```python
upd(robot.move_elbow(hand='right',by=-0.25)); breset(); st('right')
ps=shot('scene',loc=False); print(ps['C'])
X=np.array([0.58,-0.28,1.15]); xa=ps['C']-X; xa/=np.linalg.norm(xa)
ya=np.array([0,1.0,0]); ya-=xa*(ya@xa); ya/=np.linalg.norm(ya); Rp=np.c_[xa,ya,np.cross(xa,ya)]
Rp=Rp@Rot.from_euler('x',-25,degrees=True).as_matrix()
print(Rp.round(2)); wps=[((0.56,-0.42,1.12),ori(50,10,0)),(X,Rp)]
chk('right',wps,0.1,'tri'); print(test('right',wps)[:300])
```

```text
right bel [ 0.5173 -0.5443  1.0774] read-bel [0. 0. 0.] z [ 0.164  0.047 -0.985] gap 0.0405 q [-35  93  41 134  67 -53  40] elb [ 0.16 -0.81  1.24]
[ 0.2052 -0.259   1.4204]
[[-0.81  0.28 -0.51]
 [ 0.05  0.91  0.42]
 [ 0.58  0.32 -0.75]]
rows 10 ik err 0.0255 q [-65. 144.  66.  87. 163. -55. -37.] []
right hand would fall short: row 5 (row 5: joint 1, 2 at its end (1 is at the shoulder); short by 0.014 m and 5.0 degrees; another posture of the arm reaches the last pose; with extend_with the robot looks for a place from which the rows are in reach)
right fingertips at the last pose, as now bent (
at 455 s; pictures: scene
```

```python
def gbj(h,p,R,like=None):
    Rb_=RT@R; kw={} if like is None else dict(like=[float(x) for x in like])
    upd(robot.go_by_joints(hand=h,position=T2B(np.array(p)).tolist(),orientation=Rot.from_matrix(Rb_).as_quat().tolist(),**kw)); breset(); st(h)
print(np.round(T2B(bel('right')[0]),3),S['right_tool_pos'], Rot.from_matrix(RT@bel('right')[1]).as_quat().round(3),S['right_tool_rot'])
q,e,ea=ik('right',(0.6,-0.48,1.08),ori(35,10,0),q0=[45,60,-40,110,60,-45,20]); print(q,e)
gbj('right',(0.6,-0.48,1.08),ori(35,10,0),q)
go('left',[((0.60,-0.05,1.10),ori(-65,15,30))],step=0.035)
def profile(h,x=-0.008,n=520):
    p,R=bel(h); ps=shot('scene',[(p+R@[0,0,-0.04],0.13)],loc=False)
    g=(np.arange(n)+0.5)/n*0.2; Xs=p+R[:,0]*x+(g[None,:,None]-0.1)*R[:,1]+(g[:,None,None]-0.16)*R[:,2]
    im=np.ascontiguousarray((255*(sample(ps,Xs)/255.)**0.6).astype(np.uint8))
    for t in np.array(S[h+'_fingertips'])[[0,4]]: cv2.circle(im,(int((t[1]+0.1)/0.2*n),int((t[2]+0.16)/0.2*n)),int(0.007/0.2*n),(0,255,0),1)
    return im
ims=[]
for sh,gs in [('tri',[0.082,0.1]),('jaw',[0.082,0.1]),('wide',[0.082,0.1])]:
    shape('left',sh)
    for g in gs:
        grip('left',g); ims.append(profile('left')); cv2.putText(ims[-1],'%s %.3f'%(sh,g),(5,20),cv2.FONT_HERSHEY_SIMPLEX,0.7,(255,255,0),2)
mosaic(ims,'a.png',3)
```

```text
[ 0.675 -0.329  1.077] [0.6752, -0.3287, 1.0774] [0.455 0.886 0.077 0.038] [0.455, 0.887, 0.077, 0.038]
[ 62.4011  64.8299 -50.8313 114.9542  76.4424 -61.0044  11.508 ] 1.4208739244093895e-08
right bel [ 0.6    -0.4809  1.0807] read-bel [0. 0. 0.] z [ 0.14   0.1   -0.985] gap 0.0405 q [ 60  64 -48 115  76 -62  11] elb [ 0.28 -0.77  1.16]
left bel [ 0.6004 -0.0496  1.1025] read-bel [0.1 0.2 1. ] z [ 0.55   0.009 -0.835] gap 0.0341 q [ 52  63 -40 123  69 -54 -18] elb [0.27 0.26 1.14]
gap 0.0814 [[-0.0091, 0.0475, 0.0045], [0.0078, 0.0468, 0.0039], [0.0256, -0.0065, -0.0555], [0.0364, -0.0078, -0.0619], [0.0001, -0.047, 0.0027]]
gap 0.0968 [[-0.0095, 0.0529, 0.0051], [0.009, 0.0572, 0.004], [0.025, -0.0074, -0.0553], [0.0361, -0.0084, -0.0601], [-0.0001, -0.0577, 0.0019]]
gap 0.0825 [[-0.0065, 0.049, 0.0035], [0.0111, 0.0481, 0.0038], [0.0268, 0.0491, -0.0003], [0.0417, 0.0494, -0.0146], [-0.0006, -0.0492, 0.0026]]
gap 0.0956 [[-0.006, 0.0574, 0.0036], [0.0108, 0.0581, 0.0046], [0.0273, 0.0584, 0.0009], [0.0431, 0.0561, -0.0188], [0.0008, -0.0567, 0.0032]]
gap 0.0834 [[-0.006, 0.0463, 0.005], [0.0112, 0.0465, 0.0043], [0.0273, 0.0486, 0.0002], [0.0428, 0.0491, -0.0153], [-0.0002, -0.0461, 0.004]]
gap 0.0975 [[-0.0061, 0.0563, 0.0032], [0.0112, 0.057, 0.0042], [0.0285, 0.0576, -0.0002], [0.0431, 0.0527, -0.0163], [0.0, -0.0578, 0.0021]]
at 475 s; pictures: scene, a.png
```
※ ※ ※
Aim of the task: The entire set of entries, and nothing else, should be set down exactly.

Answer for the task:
```python
upd(robot.move_elbow(hand='right',by=-0.25)); breset(); st('right')
ps=shot('scene',loc=False); print(ps['C'])
X=np.array([0.58,-0.28,1.15]); xa=ps['C']-X; xa/=np.linalg.norm(xa)
ya=np.array([0,1.0,0]); ya-=xa*(ya@xa); ya/=np.linalg.norm(ya); Rp=np.c_[xa,ya,np.cross(xa,ya)]
Rp=Rp@Rot.from_euler('x',-25,degrees=True).as_matrix()
print(Rp.round(2)); wps=[((0.56,-0.42,1.12),ori(50,10,0)),(X,Rp)]
chk('right',wps,0.1,'tri'); print(test('right',wps)[:300])
```

```text
right bel [ 0.5173 -0.5443  1.0774] read-bel [0. 0. 0.] z [ 0.164  0.047 -0.985] gap 0.0405 q [-35  93  41 134  67 -53  40] elb [ 0.16 -0.81  1.24]
[ 0.2052 -0.259   1.4204]
[[-0.81  0.28 -0.51]
 [ 0.05  0.91  0.42]
 [ 0.58  0.32 -0.75]]
rows 10 ik err 0.0255 q [-65. 144.  66.  87. 163. -55. -37.] []
right hand would fall short: row 5 (row 5: joint 1, 2 at its end (1 is at the shoulder); short by 0.014 m and 5.0 degrees; another posture of the arm reaches the last pose; with extend_with the robot looks for a place from which the rows are in reach)
right fingertips at the last pose, as now bent (
at 455 s; pictures: scene
```

```python
def gbj(h,p,R,like=None):
    Rb_=RT@R; kw={} if like is None else dict(like=[float(x) for x in like])
    upd(robot.go_by_joints(hand=h,position=T2B(np.array(p)).tolist(),orientation=Rot.from_matrix(Rb_).as_quat().tolist(),**kw)); breset(); st(h)
print(np.round(T2B(bel('right')[0]),3),S['right_tool_pos'], Rot.from_matrix(RT@bel('right')[1]).as_quat().round(3),S['right_tool_rot'])
q,e,ea=ik('right',(0.6,-0.48,1.08),ori(35,10,0),q0=[45,60,-40,110,60,-45,20]); print(q,e)
gbj('right',(0.6,-0.48,1.08),ori(35,10,0),q)
go('left',[((0.60,-0.05,1.10),ori(-65,15,30))],step=0.035)
def profile(h,x=-0.008,n=520):
    p,R=bel(h); ps=shot('scene',[(p+R@[0,0,-0.04],0.13)],loc=False)
    g=(np.arange(n)+0.5)/n*0.2; Xs=p+R[:,0]*x+(g[None,:,None]-0.1)*R[:,1]+(g[:,None,None]-0.16)*R[:,2]
    im=np.ascontiguousarray((255*(sample(ps,Xs)/255.)**0.6).astype(np.uint8))
    for t in np.array(S[h+'_fingertips'])[[0,4]]: cv2.circle(im,(int((t[1]+0.1)/0.2*n),int((t[2]+0.16)/0.2*n)),int(0.007/0.2*n),(0,255,0),1)
    return im
ims=[]
for sh,gs in [('tri',[0.082,0.1]),('jaw',[0.082,0.1]),('wide',[0.082,0.1])]:
    shape('left',sh)
    for g in gs:
        grip('left',g); ims.append(profile('left')); cv2.putText(ims[-1],'%s %.3f'%(sh,g),(5,20),cv2.FONT_HERSHEY_SIMPLEX,0.7,(255,255,0),2)
mosaic(ims,'a.png',3)
```

```text
[ 0.675 -0.329  1.077] [0.6752, -0.3287, 1.0774] [0.455 0.886 0.077 0.038] [0.455, 0.887, 0.077, 0.038]
[ 62.4011  64.8299 -50.8313 114.9542  76.4424 -61.0044  11.508 ] 1.4208739244093895e-08
right bel [ 0.6    -0.4809  1.0807] read-bel [0. 0. 0.] z [ 0.14   0.1   -0.985] gap 0.0405 q [ 60  64 -48 115  76 -62  11] elb [ 0.28 -0.77  1.16]
left bel [ 0.6004 -0.0496  1.1025] read-bel [0.1 0.2 1. ] z [ 0.55   0.009 -0.835] gap 0.0341 q [ 52  63 -40 123  69 -54 -18] elb [0.27 0.26 1.14]
gap 0.0814 [[-0.0091, 0.0475, 0.0045], [0.0078, 0.0468, 0.0039], [0.0256, -0.0065, -0.0555], [0.0364, -0.0078, -0.0619], [0.0001, -0.047, 0.0027]]
gap 0.0968 [[-0.0095, 0.0529, 0.0051], [0.009, 0.0572, 0.004], [0.025, -0.0074, -0.0553], [0.0361, -0.0084, -0.0601], [-0.0001, -0.0577, 0.0019]]
gap 0.0825 [[-0.0065, 0.049, 0.0035], [0.0111, 0.0481, 0.0038], [0.0268, 0.0491, -0.0003], [0.0417, 0.0494, -0.0146], [-0.0006, -0.0492, 0.0026]]
gap 0.0956 [[-0.006, 0.0574, 0.0036], [0.0108, 0.0581, 0.0046], [0.0273, 0.0584, 0.0009], [0.0431, 0.0561, -0.0188], [0.0008, -0.0567, 0.0032]]
gap 0.0834 [[-0.006, 0.0463, 0.005], [0.0112, 0.0465, 0.0043], [0.0273, 0.0486, 0.0002], [0.0428, 0.0491, -0.0153], [-0.0002, -0.0461, 0.004]]
gap 0.0975 [[-0.0061, 0.0563, 0.0032], [0.0112, 0.057, 0.0042], [0.0285, 0.0576, -0.0002], [0.0431, 0.0527, -0.0163], [0.0, -0.0578, 0.0021]]
at 475 s; pictures: scene, a.png
```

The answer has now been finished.